巨大的廣場空空蕩蕩,月光下灰白的大理石散發著柔弱的光芒。清風徐來,微微有點涼,聞道頭腦一清,很久沒有這麼輕鬆了。

近來,何氏兄妹的生死不知、父母的下落不明都令聞道悲傷難過,無形中給了他莫大的壓力。更加無奈的是他只能藏身這城主府中,似乎修行和等待成了他唯一可以做的事情。可偏偏這修行卻毫無進展,長這麼大聞道第一次感到如此無力。

坐了半晌,天色已晚,聞道起身想回去睡覺。不料剛轉頭便看見了一個龐然大物。

聞道驚得跌退了兩步,這才看清原來眼前是一個巨大的烏龜腦袋。

仔細一看,這灰白色的大烏龜分明就是自家門前迤邐河裡的那隻,它還救了自己和依依的性命,也就是蕭長老口中的八哥。

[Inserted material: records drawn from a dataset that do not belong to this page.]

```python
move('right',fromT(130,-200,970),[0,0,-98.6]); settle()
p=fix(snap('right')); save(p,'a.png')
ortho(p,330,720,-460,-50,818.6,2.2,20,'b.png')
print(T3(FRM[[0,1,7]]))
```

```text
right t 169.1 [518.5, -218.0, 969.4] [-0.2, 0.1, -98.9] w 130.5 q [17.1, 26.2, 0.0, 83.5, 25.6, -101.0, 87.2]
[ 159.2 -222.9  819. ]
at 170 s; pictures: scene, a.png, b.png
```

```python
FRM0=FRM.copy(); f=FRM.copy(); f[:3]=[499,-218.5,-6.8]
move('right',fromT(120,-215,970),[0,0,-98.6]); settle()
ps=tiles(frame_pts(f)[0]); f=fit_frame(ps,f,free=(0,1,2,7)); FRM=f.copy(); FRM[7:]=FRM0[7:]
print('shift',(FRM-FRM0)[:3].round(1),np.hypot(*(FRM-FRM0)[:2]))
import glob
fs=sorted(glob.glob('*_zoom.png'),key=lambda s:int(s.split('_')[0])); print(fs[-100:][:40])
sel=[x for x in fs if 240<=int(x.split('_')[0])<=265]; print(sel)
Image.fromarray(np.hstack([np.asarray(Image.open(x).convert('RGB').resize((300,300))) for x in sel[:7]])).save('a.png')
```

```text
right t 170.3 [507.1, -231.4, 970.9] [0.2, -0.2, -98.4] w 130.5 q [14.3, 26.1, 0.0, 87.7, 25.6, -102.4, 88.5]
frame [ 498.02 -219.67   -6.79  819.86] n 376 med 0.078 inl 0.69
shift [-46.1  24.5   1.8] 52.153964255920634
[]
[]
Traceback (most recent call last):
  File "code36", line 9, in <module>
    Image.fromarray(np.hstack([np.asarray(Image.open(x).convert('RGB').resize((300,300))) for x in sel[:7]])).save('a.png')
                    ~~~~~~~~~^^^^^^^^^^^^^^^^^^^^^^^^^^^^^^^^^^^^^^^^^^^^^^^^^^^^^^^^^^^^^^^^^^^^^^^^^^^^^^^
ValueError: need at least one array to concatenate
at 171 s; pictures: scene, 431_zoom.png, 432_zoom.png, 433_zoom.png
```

不過此時的八哥比那一日小了許多,身子剛好裝滿一丈寬的水渠,背上的竹子亭子都已經不見。

巨龜腦袋高高揚起,看樣子已經觀察了聞道半天。

“老天,這八哥怎麼找到了這裡,他還可以隨意變化大小?”聞道駭然無語。

他生怕別人發現這大傢伙,也不管它聽不聽得懂,道:“這個,八前輩,麻煩你變小點,會被龍叔叔和幾個長老發現的。”

話音剛落,這八哥卻斜瞟了他一眼,滿是不屑之情。

“這烏龜成精了”,聞道揉了揉眼睛,連忙躬身道:“八前輩……”正想見禮,八哥巨大的頭顱卻一下就將他掀翻在地。

聞道摸了摸腦袋似有所悟,連忙起身躬身道:“聞道見過八哥”。

這回八哥倒沒有不喜之情,“看來這傢伙只喜歡別人叫它的名字,而不管什麼輩分不輩分。”